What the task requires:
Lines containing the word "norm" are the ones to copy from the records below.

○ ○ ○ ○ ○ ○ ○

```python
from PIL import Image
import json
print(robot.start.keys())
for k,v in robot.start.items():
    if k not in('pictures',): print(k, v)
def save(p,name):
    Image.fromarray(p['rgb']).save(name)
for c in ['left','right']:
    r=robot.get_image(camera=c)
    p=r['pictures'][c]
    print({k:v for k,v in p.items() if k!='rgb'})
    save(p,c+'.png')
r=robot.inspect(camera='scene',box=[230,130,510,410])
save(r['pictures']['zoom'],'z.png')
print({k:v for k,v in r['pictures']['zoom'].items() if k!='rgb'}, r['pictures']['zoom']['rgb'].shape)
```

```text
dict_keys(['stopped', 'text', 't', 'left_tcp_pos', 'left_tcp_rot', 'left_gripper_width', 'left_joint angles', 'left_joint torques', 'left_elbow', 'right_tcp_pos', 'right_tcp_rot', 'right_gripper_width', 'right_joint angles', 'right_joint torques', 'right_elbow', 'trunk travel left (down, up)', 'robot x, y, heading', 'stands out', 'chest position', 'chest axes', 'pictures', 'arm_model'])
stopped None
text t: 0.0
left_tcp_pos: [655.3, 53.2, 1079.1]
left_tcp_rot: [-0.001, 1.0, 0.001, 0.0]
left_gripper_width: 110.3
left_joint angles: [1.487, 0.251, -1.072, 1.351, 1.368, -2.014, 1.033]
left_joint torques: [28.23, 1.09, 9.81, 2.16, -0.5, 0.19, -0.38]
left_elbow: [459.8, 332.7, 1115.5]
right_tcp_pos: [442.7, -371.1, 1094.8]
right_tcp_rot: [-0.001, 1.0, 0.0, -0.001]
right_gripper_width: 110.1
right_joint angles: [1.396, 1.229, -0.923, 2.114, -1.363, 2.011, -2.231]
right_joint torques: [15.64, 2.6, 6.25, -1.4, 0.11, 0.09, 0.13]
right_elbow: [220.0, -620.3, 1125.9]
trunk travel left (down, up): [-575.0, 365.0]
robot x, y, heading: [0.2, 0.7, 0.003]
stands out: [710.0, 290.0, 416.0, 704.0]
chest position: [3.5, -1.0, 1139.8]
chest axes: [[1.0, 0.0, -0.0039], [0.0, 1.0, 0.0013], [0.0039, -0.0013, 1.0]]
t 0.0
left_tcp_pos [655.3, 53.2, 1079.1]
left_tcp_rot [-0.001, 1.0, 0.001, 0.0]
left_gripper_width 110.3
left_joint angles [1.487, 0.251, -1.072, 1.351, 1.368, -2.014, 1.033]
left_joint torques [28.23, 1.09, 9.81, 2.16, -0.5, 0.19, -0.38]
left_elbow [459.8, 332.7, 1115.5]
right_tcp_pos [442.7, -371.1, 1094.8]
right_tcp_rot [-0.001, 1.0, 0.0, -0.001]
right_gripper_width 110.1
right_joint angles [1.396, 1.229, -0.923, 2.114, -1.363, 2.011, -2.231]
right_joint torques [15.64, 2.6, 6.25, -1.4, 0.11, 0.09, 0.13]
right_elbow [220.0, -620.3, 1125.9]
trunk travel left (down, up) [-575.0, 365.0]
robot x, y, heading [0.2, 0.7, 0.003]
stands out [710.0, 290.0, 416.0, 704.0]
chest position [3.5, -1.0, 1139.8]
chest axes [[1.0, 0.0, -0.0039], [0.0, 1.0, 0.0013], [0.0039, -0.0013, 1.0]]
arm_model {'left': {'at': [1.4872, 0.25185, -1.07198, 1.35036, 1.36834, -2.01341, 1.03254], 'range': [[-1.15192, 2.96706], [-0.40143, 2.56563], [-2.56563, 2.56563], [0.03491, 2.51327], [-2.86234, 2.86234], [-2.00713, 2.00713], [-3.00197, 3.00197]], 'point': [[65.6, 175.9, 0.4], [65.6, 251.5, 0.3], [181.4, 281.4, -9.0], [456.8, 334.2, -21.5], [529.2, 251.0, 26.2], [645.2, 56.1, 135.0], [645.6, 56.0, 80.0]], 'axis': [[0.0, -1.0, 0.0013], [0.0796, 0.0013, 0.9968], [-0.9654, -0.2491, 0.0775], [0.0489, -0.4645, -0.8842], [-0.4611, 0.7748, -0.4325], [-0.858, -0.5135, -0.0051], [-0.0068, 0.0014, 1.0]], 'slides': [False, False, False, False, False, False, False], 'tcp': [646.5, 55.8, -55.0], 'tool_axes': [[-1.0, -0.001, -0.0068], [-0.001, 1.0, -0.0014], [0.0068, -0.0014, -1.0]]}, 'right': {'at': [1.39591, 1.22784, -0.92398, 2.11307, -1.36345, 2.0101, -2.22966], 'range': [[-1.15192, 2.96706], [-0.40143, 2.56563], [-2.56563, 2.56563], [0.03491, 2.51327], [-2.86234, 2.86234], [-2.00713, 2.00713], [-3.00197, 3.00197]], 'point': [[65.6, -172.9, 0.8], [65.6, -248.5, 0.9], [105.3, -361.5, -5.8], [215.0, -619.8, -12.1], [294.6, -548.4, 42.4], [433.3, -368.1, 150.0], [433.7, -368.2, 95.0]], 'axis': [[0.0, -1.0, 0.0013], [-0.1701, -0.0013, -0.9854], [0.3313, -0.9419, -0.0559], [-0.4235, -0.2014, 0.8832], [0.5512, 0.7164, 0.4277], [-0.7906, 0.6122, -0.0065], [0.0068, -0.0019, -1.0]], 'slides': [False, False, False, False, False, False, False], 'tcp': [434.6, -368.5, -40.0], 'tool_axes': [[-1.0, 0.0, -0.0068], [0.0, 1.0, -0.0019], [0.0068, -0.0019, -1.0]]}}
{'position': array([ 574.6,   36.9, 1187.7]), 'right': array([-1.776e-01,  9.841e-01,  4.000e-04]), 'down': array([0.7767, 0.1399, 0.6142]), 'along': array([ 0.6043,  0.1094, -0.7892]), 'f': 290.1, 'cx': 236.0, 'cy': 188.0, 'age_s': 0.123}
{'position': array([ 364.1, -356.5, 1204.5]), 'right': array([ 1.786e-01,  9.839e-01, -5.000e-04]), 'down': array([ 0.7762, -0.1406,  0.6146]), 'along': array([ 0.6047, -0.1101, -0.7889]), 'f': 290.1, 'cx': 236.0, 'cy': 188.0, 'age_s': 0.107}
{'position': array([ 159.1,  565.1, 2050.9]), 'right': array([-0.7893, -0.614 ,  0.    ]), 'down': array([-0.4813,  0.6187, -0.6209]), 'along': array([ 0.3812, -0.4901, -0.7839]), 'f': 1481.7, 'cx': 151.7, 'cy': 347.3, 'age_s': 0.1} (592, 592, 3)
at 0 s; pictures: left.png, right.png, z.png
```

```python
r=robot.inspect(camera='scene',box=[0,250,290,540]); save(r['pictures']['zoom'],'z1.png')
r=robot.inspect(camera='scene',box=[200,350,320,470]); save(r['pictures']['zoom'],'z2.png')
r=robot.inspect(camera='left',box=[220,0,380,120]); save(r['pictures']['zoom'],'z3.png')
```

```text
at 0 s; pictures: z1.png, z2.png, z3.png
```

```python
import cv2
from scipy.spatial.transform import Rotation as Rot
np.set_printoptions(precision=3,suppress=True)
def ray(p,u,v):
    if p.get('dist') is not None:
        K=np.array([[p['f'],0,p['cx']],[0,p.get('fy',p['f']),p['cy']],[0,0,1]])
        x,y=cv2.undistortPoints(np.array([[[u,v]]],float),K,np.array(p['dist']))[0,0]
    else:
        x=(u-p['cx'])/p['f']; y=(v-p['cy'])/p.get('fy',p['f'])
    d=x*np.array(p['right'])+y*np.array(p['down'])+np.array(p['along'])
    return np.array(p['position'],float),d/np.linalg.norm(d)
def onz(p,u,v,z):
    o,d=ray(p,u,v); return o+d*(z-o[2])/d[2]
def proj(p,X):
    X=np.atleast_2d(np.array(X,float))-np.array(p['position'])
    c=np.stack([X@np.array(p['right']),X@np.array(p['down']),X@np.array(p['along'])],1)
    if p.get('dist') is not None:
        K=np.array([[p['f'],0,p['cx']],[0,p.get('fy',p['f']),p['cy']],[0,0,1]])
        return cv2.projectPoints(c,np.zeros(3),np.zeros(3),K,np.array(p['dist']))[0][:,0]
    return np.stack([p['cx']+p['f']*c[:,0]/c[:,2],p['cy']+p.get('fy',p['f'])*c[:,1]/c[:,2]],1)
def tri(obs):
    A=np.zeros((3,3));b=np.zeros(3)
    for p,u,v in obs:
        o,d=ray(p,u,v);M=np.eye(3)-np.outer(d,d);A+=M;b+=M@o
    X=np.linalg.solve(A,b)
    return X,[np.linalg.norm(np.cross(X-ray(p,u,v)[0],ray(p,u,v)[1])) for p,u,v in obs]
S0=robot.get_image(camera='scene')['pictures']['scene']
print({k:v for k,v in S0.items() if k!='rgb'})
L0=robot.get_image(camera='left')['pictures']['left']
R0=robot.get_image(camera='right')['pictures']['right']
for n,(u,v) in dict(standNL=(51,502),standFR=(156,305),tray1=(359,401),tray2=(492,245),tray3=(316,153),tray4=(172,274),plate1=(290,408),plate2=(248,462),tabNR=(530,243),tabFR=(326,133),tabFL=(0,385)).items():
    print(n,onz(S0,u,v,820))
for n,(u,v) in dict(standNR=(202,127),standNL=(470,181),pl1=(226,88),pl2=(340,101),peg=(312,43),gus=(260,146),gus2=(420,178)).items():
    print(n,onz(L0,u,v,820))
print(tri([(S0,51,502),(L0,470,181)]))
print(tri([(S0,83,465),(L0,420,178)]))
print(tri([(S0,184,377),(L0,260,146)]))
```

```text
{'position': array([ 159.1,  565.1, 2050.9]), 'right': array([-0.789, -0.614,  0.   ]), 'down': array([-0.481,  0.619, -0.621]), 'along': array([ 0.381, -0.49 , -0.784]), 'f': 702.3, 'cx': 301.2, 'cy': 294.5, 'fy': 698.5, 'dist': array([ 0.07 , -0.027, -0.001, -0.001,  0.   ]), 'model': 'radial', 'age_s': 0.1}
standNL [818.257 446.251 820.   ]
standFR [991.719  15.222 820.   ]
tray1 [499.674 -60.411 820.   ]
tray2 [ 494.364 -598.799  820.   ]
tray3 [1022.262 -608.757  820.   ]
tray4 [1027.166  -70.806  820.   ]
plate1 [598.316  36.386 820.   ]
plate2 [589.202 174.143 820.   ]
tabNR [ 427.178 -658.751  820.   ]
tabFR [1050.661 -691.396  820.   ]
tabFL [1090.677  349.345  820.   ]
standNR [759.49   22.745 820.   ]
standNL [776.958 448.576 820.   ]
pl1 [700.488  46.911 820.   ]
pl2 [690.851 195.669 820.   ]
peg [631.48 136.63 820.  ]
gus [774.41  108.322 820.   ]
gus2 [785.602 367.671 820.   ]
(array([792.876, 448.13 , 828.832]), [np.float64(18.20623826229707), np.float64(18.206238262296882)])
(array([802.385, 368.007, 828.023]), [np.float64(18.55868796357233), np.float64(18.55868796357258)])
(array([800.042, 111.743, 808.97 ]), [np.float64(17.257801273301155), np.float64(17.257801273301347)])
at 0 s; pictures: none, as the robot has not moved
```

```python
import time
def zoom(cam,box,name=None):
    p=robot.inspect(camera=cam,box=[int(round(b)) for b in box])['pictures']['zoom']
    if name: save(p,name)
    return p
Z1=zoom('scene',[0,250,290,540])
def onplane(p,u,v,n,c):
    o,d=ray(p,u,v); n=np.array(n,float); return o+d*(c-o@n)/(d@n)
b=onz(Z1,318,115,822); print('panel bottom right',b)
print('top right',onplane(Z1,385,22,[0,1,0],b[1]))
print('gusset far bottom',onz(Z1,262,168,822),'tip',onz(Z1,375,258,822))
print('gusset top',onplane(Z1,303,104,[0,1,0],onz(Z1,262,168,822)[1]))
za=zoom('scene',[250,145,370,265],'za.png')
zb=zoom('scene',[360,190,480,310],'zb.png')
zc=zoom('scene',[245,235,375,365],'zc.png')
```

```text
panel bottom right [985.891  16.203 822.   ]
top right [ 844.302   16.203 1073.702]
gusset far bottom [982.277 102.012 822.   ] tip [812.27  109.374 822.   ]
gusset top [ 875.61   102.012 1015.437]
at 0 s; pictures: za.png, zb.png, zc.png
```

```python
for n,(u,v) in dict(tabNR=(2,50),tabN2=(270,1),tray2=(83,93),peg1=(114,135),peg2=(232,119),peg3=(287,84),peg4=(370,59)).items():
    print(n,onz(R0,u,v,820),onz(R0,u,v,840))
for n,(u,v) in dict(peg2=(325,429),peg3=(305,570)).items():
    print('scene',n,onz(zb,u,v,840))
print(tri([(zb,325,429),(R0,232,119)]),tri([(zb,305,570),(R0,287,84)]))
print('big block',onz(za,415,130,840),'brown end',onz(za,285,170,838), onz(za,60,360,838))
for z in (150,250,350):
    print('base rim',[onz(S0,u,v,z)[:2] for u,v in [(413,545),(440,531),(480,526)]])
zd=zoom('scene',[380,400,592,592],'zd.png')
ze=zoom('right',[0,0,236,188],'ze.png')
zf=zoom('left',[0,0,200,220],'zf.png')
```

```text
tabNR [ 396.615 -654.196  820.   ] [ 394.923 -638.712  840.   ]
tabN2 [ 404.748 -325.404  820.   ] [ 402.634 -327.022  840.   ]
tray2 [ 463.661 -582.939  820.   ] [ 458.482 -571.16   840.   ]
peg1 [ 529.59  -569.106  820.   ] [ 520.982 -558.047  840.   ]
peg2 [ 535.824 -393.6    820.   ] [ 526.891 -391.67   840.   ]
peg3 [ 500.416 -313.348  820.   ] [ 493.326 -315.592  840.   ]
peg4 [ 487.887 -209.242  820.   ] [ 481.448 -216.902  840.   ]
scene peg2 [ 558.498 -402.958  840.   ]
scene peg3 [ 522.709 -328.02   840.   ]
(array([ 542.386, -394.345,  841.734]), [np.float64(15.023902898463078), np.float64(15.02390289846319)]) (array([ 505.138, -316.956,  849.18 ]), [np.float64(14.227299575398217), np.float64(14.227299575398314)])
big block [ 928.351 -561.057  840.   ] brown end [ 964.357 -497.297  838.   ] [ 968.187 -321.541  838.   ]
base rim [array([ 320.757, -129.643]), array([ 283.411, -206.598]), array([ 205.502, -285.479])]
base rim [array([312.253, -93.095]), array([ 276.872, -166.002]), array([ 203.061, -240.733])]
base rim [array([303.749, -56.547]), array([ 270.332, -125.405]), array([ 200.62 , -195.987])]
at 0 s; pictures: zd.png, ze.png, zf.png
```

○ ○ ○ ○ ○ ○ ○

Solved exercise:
    return np.array(p['position'],float),d/np.linalg.norm(d)
    return X,[np.linalg.norm(np.cross(X-ray(p,u,v)[0],ray(p,u,v)[1])) for p,u,v in obs]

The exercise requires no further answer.